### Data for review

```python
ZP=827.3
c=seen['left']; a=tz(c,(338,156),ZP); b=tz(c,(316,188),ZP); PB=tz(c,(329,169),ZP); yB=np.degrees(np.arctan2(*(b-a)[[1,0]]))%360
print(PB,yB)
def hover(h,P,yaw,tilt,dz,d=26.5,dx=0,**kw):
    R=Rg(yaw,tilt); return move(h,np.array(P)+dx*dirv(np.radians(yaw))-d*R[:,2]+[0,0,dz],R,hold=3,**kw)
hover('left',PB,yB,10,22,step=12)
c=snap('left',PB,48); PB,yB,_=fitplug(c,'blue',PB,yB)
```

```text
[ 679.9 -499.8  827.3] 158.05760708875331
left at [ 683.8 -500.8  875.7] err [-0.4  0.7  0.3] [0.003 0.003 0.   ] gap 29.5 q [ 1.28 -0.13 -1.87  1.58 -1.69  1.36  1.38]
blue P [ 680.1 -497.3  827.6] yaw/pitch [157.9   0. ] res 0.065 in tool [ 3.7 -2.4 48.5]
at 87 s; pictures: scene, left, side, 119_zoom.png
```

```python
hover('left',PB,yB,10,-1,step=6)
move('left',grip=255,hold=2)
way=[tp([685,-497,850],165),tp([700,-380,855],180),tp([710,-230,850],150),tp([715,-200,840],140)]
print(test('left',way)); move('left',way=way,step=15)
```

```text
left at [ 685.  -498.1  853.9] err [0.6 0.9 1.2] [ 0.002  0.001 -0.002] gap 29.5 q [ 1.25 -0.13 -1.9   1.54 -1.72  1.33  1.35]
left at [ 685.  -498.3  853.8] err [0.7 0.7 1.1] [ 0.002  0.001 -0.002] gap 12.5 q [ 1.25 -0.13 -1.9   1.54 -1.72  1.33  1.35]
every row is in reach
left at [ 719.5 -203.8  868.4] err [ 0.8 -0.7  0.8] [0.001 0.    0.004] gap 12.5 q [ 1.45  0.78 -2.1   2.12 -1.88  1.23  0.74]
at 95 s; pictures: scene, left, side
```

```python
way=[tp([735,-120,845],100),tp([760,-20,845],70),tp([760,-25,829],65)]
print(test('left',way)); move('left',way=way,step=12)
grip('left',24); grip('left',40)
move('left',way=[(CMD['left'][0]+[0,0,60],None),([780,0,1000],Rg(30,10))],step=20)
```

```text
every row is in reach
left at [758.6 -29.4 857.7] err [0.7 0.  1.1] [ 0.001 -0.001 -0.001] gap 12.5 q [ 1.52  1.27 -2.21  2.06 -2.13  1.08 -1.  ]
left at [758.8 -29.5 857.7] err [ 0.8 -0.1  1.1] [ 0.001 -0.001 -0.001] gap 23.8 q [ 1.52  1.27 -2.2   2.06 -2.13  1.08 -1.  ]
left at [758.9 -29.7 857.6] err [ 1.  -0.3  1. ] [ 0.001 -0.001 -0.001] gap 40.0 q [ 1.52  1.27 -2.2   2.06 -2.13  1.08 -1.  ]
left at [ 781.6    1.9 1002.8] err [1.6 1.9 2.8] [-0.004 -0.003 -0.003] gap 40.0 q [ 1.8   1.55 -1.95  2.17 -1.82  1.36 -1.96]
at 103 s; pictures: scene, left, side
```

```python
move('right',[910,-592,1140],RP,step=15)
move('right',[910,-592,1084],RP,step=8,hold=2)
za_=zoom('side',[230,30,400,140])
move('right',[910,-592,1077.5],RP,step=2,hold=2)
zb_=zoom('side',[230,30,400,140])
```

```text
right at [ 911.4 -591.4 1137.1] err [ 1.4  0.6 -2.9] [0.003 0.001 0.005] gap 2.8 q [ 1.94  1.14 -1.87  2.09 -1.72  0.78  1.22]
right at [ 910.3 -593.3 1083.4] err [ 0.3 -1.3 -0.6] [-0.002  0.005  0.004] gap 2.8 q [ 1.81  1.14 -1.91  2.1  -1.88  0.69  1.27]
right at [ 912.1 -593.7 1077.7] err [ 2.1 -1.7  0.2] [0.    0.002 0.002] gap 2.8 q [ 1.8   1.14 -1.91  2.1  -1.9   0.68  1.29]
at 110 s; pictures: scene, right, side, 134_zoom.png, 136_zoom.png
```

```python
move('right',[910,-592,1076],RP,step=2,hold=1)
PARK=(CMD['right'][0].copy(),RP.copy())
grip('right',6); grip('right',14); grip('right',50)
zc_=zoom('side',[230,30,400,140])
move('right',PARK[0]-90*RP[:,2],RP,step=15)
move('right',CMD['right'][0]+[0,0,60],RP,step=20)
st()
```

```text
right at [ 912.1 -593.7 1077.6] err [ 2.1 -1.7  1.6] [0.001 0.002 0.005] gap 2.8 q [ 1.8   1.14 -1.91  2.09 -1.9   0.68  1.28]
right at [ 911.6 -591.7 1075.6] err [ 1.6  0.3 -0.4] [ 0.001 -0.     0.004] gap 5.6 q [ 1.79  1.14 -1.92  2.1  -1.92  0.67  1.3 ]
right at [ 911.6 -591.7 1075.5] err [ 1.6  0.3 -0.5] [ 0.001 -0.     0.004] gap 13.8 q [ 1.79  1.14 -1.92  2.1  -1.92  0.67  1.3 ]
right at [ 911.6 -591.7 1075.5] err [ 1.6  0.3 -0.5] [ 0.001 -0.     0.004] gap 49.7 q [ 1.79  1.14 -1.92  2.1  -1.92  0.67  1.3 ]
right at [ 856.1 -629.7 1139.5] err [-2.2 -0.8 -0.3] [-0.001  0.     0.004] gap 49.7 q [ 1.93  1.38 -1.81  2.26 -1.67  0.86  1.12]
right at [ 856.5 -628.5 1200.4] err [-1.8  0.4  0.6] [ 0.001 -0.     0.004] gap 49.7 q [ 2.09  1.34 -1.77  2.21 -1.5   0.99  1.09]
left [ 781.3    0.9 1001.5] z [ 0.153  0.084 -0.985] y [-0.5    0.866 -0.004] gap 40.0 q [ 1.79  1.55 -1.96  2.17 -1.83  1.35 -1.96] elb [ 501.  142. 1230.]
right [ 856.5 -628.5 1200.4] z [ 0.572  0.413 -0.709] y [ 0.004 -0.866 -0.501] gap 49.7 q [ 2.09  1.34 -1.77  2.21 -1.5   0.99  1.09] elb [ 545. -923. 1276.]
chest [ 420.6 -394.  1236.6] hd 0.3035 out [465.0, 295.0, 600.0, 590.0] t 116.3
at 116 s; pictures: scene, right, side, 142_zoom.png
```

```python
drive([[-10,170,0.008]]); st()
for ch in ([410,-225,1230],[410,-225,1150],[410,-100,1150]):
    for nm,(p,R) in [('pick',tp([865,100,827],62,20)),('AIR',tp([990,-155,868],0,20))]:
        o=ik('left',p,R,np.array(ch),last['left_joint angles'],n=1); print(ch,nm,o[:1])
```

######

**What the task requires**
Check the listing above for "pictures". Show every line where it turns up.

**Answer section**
at 87 s; pictures: scene, left, side, 119_zoom.png
at 95 s; pictures: scene, left, side
at 103 s; pictures: scene, left, side
at 110 s; pictures: scene, right, side, 134_zoom.png, 136_zoom.png
at 116 s; pictures: scene, right, side, 142_zoom.png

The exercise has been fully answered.